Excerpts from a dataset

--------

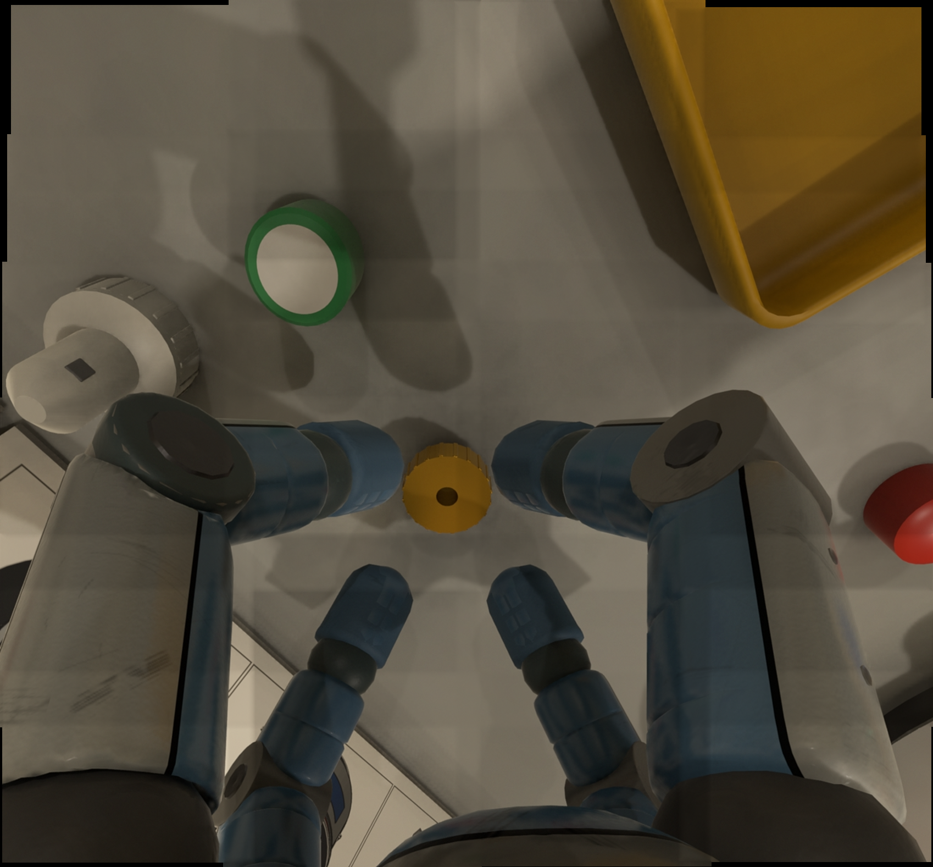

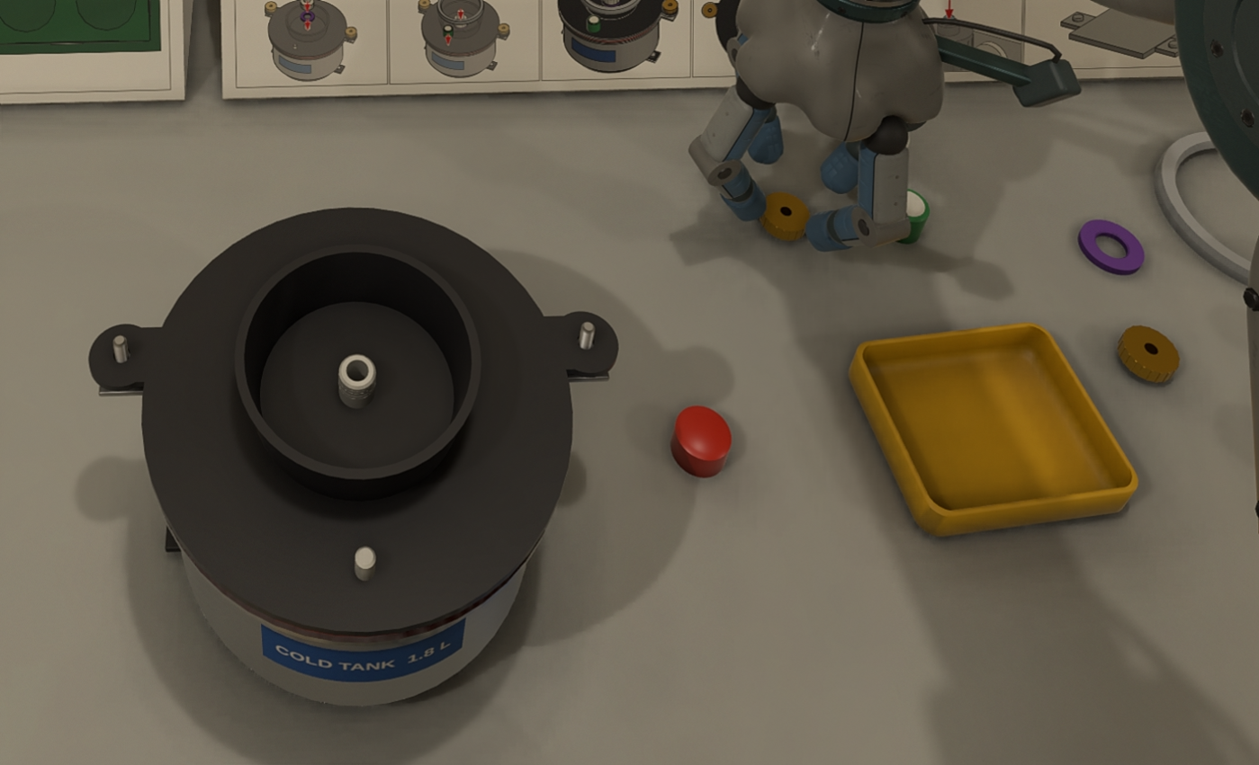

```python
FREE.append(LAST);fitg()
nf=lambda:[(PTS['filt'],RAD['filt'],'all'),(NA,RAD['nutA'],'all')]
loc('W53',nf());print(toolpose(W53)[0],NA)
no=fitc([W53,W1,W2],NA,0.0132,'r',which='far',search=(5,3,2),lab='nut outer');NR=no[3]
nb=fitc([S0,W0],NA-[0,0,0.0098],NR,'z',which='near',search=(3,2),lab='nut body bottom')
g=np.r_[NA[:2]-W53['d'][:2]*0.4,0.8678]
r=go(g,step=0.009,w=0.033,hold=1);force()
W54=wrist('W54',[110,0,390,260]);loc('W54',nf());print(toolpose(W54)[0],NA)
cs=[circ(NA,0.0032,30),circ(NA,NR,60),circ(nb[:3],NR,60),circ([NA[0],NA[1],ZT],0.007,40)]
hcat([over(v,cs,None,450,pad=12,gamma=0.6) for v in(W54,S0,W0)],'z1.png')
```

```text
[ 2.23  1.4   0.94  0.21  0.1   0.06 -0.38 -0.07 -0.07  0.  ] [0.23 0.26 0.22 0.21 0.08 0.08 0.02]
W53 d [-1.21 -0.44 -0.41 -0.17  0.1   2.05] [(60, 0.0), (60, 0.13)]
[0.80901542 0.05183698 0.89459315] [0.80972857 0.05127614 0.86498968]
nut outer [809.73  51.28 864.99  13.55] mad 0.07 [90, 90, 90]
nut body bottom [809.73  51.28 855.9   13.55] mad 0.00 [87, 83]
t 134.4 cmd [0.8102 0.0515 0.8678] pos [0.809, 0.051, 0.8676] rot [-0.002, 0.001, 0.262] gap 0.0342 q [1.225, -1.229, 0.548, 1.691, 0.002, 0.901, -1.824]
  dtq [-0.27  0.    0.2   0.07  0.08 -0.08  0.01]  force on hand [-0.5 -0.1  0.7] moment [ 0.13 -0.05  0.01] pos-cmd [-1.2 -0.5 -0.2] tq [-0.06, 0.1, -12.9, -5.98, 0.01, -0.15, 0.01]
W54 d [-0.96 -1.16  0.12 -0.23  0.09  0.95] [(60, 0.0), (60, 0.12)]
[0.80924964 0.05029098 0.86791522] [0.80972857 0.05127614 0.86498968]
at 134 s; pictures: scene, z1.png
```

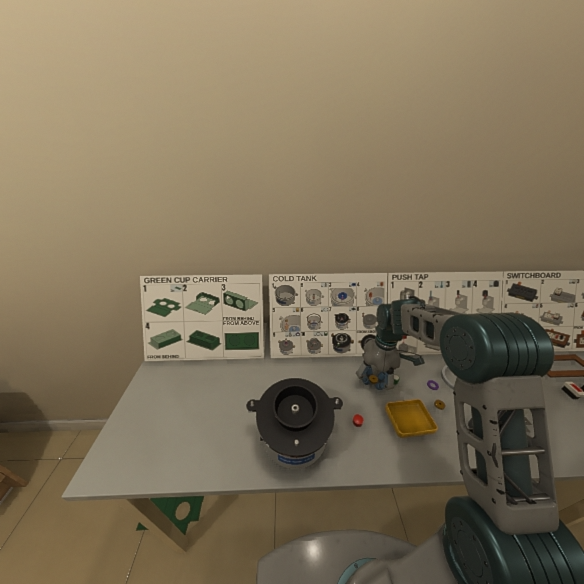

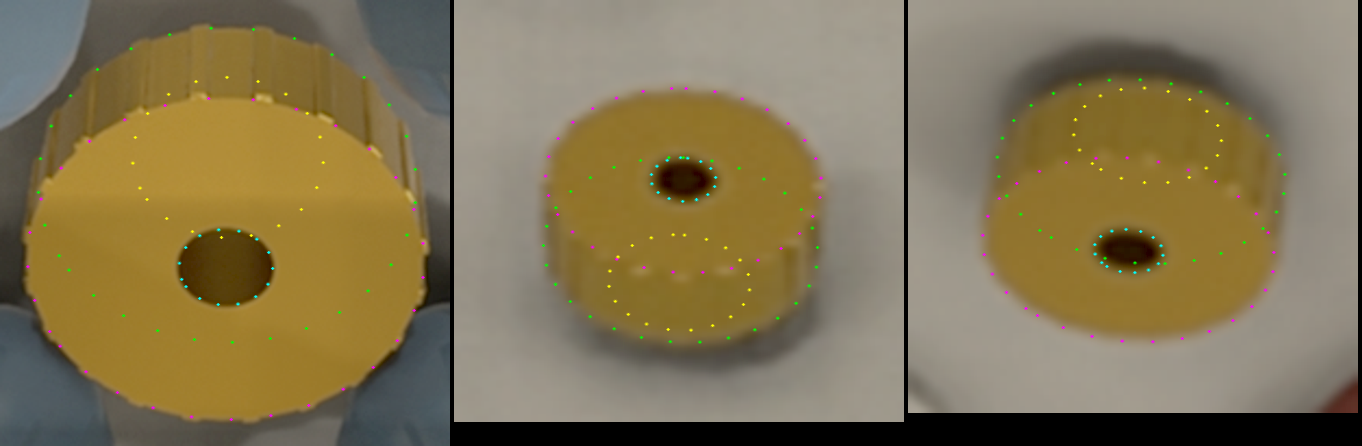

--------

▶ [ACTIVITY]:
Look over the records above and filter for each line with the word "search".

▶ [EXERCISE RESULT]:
no=fitc([W53,W1,W2],NA,0.0132,'r',which='far',search=(5,3,2),lab='nut outer');NR=no[3]
nb=fitc([S0,W0],NA-[0,0,0.0098],NR,'z',which='near',search=(3,2),lab='nut body bottom')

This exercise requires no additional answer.